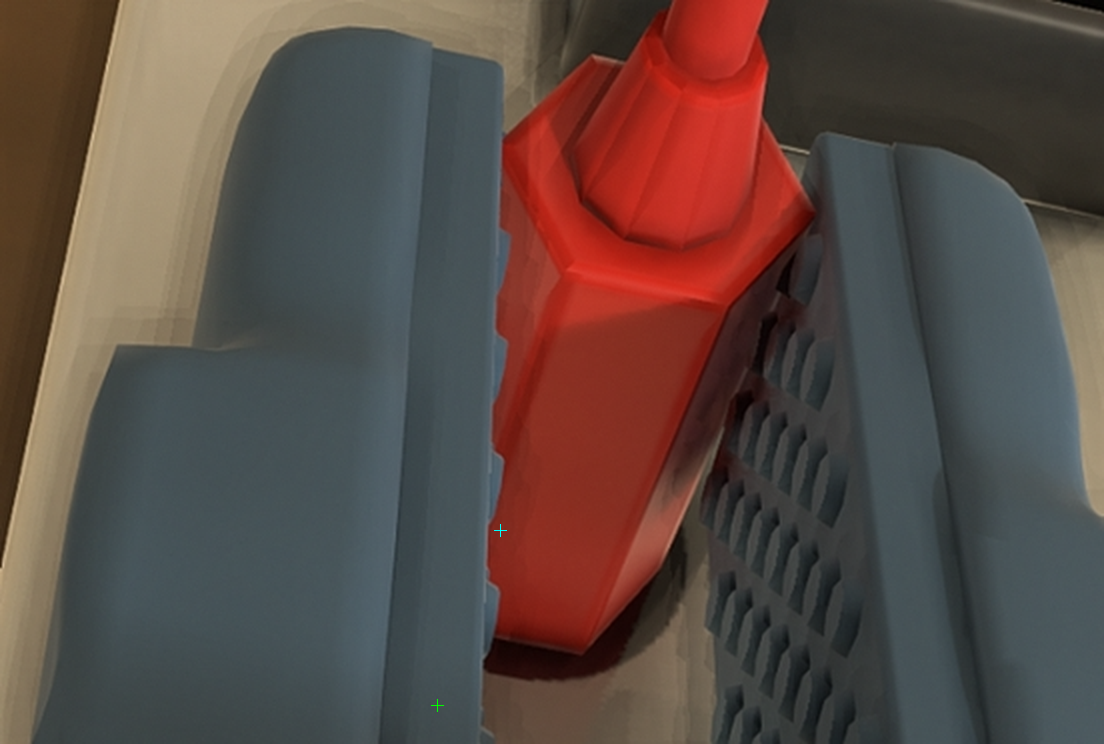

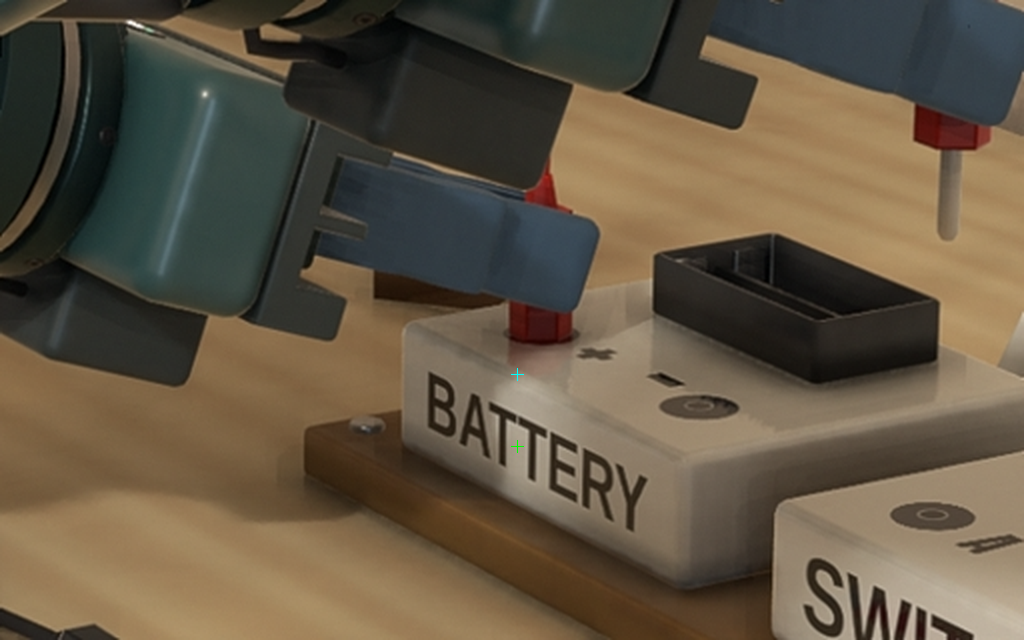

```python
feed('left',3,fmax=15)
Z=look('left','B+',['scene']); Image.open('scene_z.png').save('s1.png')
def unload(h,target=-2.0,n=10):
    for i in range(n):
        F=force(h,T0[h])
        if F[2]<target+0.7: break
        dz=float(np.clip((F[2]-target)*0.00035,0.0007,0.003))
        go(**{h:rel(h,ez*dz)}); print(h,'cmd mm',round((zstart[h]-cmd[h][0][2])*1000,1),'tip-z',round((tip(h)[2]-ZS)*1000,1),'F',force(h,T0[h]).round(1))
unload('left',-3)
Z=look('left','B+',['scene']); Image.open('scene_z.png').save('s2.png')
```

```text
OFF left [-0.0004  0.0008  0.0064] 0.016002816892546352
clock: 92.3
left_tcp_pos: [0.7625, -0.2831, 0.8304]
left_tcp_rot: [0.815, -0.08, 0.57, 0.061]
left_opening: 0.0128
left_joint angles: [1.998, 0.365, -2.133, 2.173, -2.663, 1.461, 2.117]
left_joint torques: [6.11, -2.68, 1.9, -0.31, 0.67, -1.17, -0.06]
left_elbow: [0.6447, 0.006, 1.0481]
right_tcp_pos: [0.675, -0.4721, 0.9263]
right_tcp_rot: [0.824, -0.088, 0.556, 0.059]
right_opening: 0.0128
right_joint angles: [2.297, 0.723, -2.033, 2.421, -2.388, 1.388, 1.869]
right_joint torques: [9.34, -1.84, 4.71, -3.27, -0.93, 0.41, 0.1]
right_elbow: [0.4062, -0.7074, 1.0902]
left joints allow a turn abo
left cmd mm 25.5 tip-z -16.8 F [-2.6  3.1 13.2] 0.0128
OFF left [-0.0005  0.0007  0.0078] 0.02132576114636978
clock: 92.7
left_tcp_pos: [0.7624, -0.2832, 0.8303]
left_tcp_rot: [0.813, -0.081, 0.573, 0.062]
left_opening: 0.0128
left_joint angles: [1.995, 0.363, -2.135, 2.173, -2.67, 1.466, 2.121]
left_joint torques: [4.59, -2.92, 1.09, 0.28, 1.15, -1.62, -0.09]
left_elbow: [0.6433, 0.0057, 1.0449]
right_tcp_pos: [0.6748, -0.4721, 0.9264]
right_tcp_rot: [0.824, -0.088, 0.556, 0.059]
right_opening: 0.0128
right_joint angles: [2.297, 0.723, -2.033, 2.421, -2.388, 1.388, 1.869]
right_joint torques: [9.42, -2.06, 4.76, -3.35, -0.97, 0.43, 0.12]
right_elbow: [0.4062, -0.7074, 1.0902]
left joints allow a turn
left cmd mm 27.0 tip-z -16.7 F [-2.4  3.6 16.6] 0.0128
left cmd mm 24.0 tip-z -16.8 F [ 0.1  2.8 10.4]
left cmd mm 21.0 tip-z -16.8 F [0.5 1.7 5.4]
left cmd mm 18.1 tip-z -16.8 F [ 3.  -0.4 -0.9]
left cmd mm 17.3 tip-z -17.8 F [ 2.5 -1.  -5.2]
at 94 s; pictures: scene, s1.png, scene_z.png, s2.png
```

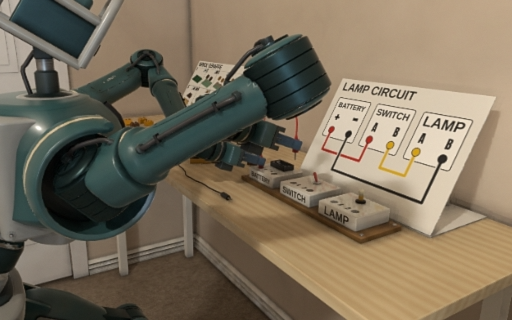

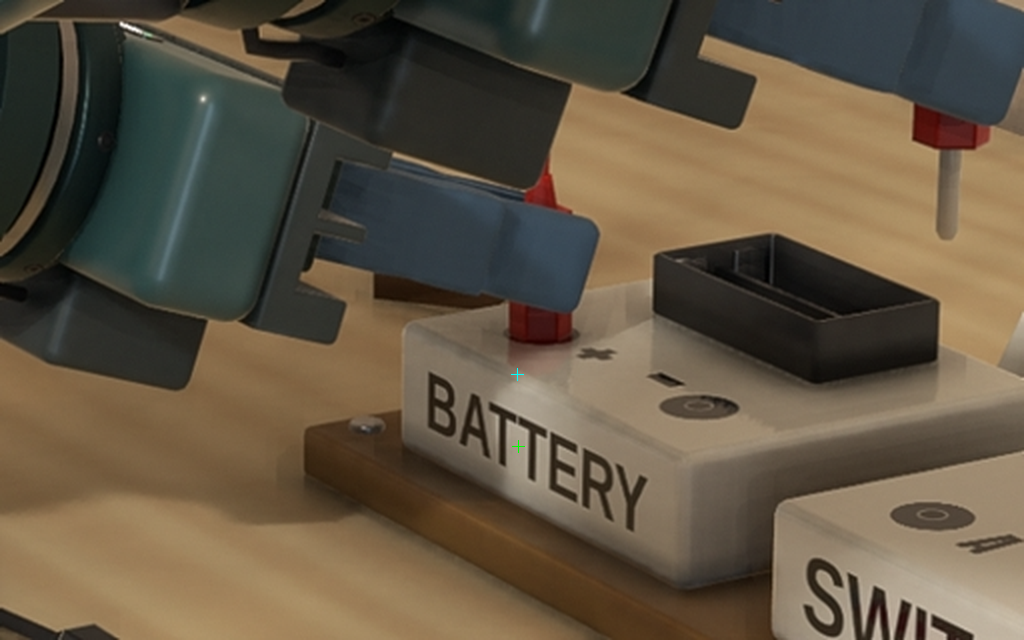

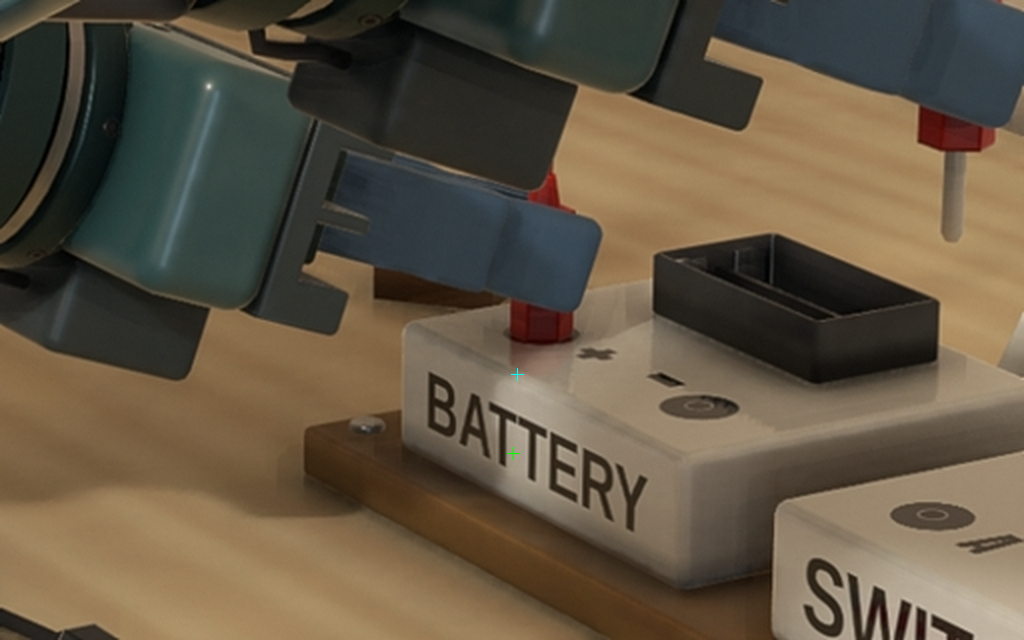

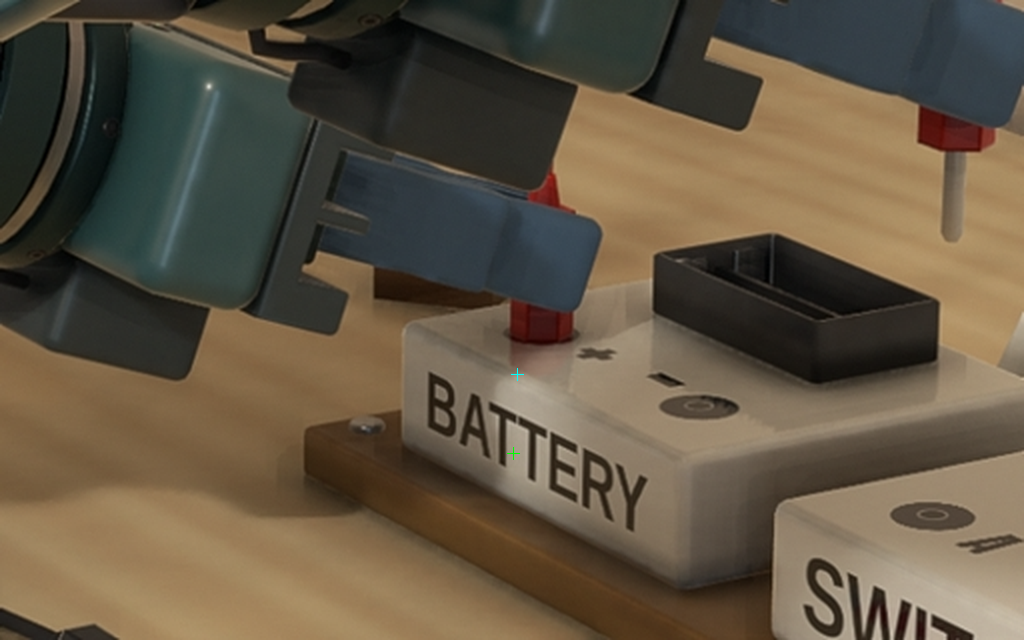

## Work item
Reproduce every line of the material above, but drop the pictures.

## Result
```python
feed('left',3,fmax=15)
Z=look('left','B+',['scene']); Image.open('scene_z.png').save('s1.png')
def unload(h,target=-2.0,n=10):
    for i in range(n):
        F=force(h,T0[h])
        if F[2]<target+0.7: break
        dz=float(np.clip((F[2]-target)*0.00035,0.0007,0.003))
        go(**{h:rel(h,ez*dz)}); print(h,'cmd mm',round((zstart[h]-cmd[h][0][2])*1000,1),'tip-z',round((tip(h)[2]-ZS)*1000,1),'F',force(h,T0[h]).round(1))
unload('left',-3)
Z=look('left','B+',['scene']); Image.open('scene_z.png').save('s2.png')
```

```text
OFF left [-0.0004  0.0008  0.0064] 0.016002816892546352
clock: 92.3
left_tcp_pos: [0.7625, -0.2831, 0.8304]
left_tcp_rot: [0.815, -0.08, 0.57, 0.061]
left_opening: 0.0128
left_joint angles: [1.998, 0.365, -2.133, 2.173, -2.663, 1.461, 2.117]
left_joint torques: [6.11, -2.68, 1.9, -0.31, 0.67, -1.17, -0.06]
left_elbow: [0.6447, 0.006, 1.0481]
right_tcp_pos: [0.675, -0.4721, 0.9263]
right_tcp_rot: [0.824, -0.088, 0.556, 0.059]
right_opening: 0.0128
right_joint angles: [2.297, 0.723, -2.033, 2.421, -2.388, 1.388, 1.869]
right_joint torques: [9.34, -1.84, 4.71, -3.27, -0.93, 0.41, 0.1]
right_elbow: [0.4062, -0.7074, 1.0902]
left joints allow a turn abo
left cmd mm 25.5 tip-z -16.8 F [-2.6  3.1 13.2] 0.0128
OFF left [-0.0005  0.0007  0.0078] 0.02132576114636978
clock: 92.7
left_tcp_pos: [0.7624, -0.2832, 0.8303]
left_tcp_rot: [0.813, -0.081, 0.573, 0.062]
left_opening: 0.0128
left_joint angles: [1.995, 0.363, -2.135, 2.173, -2.67, 1.466, 2.121]
left_joint torques: [4.59, -2.92, 1.09, 0.28, 1.15, -1.62, -0.09]
left_elbow: [0.6433, 0.0057, 1.0449]
right_tcp_pos: [0.6748, -0.4721, 0.9264]
right_tcp_rot: [0.824, -0.088, 0.556, 0.059]
right_opening: 0.0128
right_joint angles: [2.297, 0.723, -2.033, 2.421, -2.388, 1.388, 1.869]
right_joint torques: [9.42, -2.06, 4.76, -3.35, -0.97, 0.43, 0.12]
right_elbow: [0.4062, -0.7074, 1.0902]
left joints allow a turn
left cmd mm 27.0 tip-z -16.7 F [-2.4  3.6 16.6] 0.0128
left cmd mm 24.0 tip-z -16.8 F [ 0.1  2.8 10.4]
left cmd mm 21.0 tip-z -16.8 F [0.5 1.7 5.4]
left cmd mm 18.1 tip-z -16.8 F [ 3.  -0.4 -0.9]
left cmd mm 17.3 tip-z -17.8 F [ 2.5 -1.  -5.2]
at 94 s; pictures: scene, s1.png, scene_z.png, s2.png
```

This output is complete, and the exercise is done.